Mohsen Moghaddam, assistant professor, mechanical and industrial engineering (MIE), has been awarded a $2 million grant from the Future of Work at the Human-Technology Frontier Program, one the 10 Big Ideas of the National Science Foundation (NSF). With this funding, he will study how extended reality (XR) coupled with artificial intelligence (AI) can enhance learning and adaptability of manufacturing workers on the shop floor.
“The U.S. manufacturing industry is experiencing a perfect storm of challenges as the baby boomer generation begins to retire, hiring practices are shifted due to the introduction of advanced technologies, and the new generation remains unenthusiastic to the manufacturing industry,” says Moghaddam. “This research addresses that growing skills mismatch in the manufacturing workforce.”
Moghaddam’s project uses both augmented reality—in which digital elements are overlaid onto a device’s live view—and mixed reality—in which real-world and digital objects can interact—on digital devices to train manufacturing employees on the job.
“Instead of taking workers to classrooms and giving them presentations, the idea here is to integrate the information the worker needs on the job into their experience as they learn,” explains Moghaddam. “Our technology would provide the necessary information on demand in an adaptive and personalized fashion. The information would also be presented in a variety of forms, including 3D visualizations superimposed on physical objects; notifications (visual, auditory, or haptic); action recommendations; spatial and causal reasoning animations; and remote assistance.”
Besides the NSF project, Moghaddam is also currently collaborating with Casper Harteveld of CAMD on a project funded by the U.S. Navy and led by the Kostas Research Institute (KRI) developing virtual and mixed reality training systems for personnel use specific robotic devices. Workers would first undergo online courses, then learn in the virtual environment, and then work on-site using a mixed reality headset to complete their on-the-job training. Rather than giving step-by-step instructions, the technology assesses each user’s skill level and understanding and caters to their individual needs.
“We want to develop a system that functions as a teammate for workers to undertake complex tasks that are within their area of specialization but that they haven’t done before,” says Moghaddam. “The goal is to get the workers to learn the technology and then be able to perform without the headset with full independence and confidence.”
Prior studies by manufacturers such as Boeing and Mercedes have reported that the use of augmented reality has been a boon to their production, showing up to 50 percent improvement on production time and more than 80 percent reduction in error rates.
Moghaddam’s work complements Executive Order 14005, Ensuring the Future is Made in All of America by All of America’s Workers, a White House initiative to revitalize American manufacturing.
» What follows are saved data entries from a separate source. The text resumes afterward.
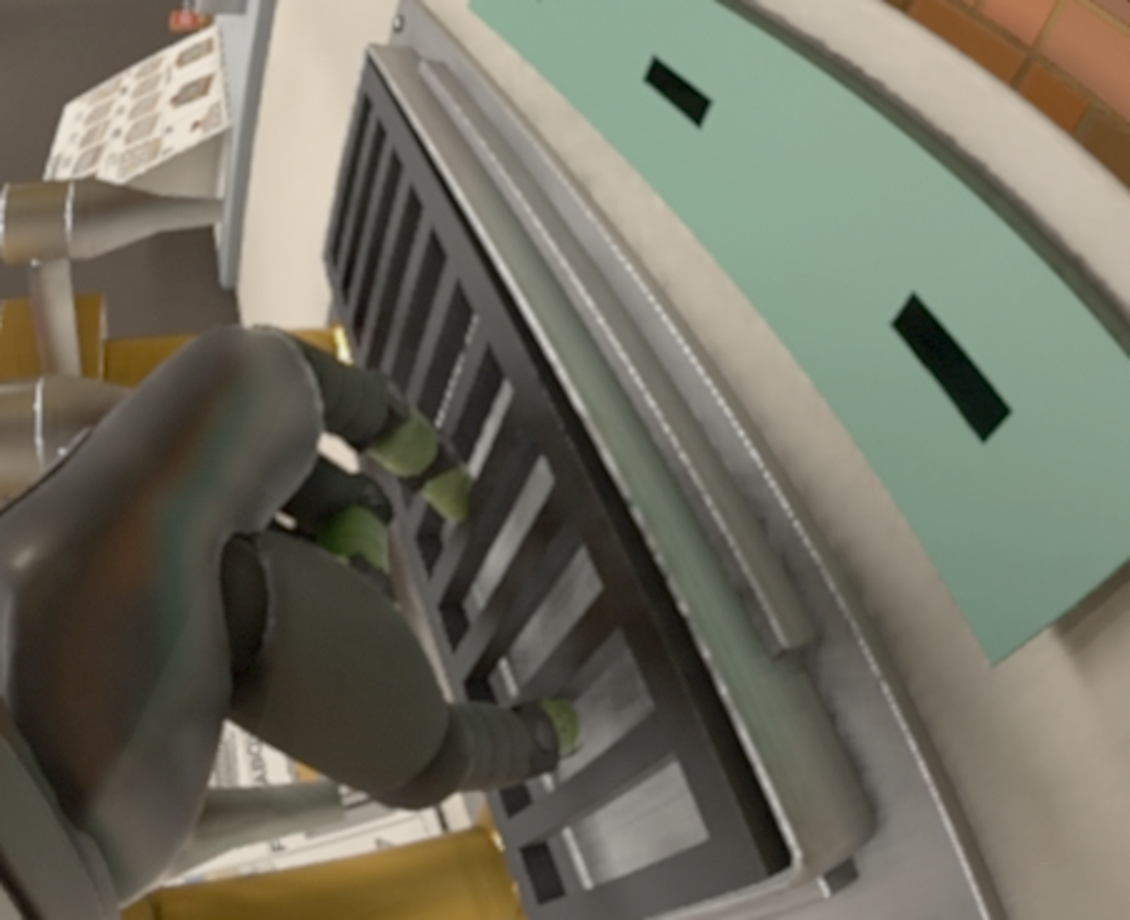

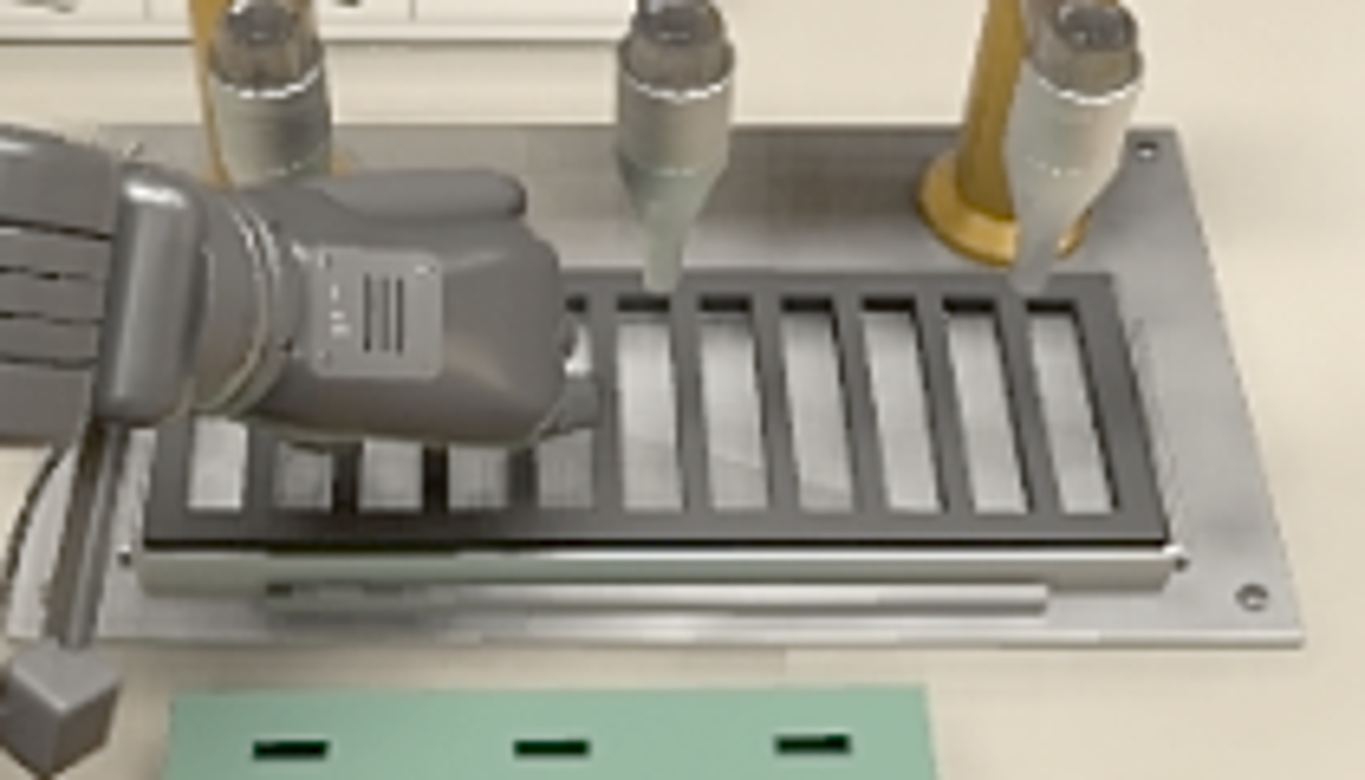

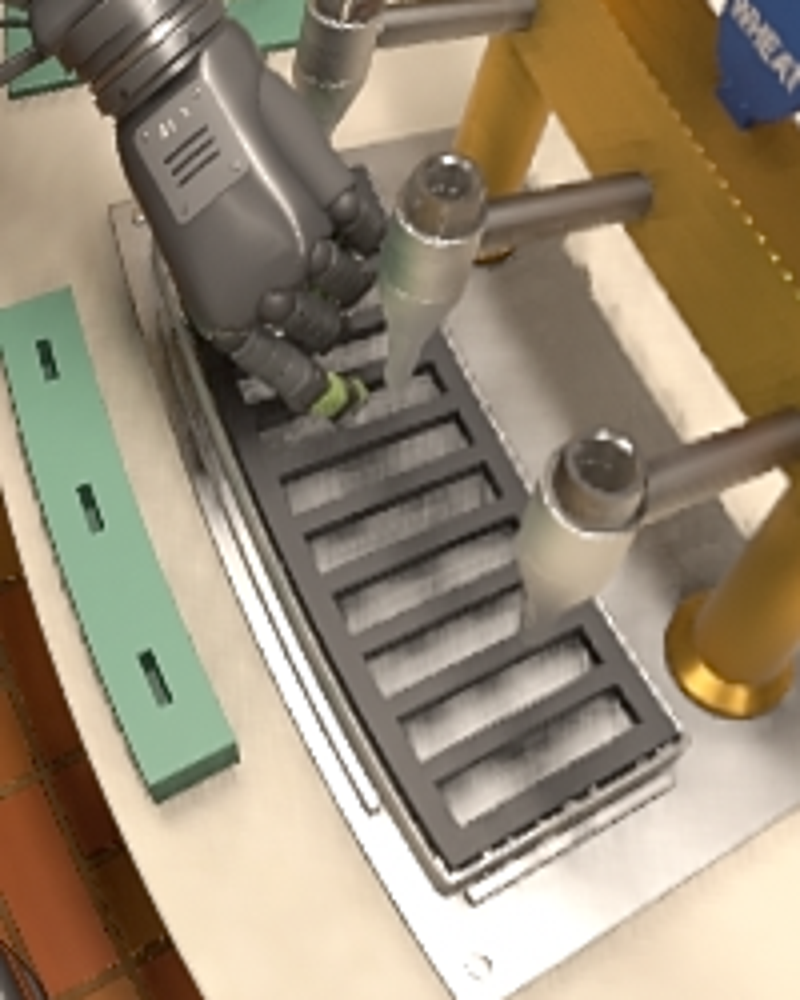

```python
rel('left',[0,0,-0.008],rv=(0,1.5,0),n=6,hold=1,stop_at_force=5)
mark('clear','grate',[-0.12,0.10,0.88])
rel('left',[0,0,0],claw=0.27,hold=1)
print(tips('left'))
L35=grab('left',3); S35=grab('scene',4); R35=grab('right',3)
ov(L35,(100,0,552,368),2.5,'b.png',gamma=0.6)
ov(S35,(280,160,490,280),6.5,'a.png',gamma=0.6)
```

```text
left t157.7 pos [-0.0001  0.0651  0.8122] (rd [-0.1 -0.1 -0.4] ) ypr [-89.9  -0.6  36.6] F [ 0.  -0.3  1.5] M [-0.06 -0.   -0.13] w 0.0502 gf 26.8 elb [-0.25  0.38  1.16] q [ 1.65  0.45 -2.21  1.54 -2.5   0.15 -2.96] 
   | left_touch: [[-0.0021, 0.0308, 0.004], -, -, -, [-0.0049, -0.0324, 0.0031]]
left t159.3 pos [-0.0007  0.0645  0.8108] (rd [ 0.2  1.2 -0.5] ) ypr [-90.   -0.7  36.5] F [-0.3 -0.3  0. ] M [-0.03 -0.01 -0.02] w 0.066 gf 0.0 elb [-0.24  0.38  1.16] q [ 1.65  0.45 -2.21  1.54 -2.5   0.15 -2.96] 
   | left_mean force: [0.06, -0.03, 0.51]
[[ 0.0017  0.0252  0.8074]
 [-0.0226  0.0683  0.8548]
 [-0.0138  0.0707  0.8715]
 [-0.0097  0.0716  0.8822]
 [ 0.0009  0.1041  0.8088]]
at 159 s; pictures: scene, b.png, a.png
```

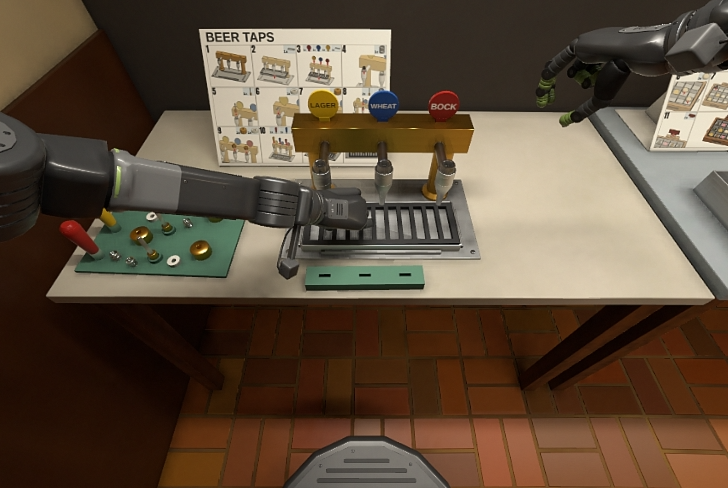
This project comes out of Moghaddam’s interest in exploring and understanding how the role of humans in future workplaces will evolve given the highly automated technologies and intelligent workplace tools that are rapidly growing because of automation and AI.
“A 100 percent replacement of humans in factories won’t happen—hardware and software and AI are not as intelligent or as adaptive as humans, and they can’t deal with complexities the way people do,” says Moghaddam. “The latest wave of automation technologies is more to increase precision, safety, and quality, and to transition human workers away from the dirtier, more dangerous jobs.”
Moghaddam has many collaborators on his work:
- Robert Roy, a consultant from GE Aviation, on designing use cases around interactive production and inspection work in precision manufacturing, where complex parts must be produced with extreme precision and recurrently inspected by workers using complex gauges
- Stacy Marsella, professor of Computer Sciences and Psychology at Northeastern, on devising new AI methods for data-driven modeling of human behavior and task performance to enable adaptive and personalized learning experiences in XR
- Alicia Sasser Modestino, associate professor at Northeastern’s School of Public Policy and Urban Affairs, to better understand how the use of XR technologies in the industry interacts with other factors, such as level of education and socioeconomic background.
- Kemi Jona, Assistant Vice Chancellor, Digital Innovation and Enterprise Learning, and Nicholas Wilson, Associate Director, Center for Advancing Teaching and Learning Through Research (CATLR), to investigate the effects of adaptive scaffolding of conceptual development during initial learning and progression of novice-to-expert development of skill acquisition through case-based reasoning
- Chitra Javdekar, Dean of STEM at MassBay Community College, to validate the IXR technology through extensive laboratory experiments on precision machining and inspection
The project’s diverse advisory committee—including members from PTC Inc., GE Aviation, MassMEP, MassBay Community College, Springfield Tech Community College, Northeastern College of Professional Studies, Aalborg University (Denmark), NIST, Festo, and Burning Glass Technologies—will illuminate the potential potentials, adoption barriers, risks of XR for workplace-based learning in manufacturing.
With these deep partnerships, Moghaddam hopes to have a functioning prototype for use in the next three to four years on its journey to becoming an at-scale product available for commercial use.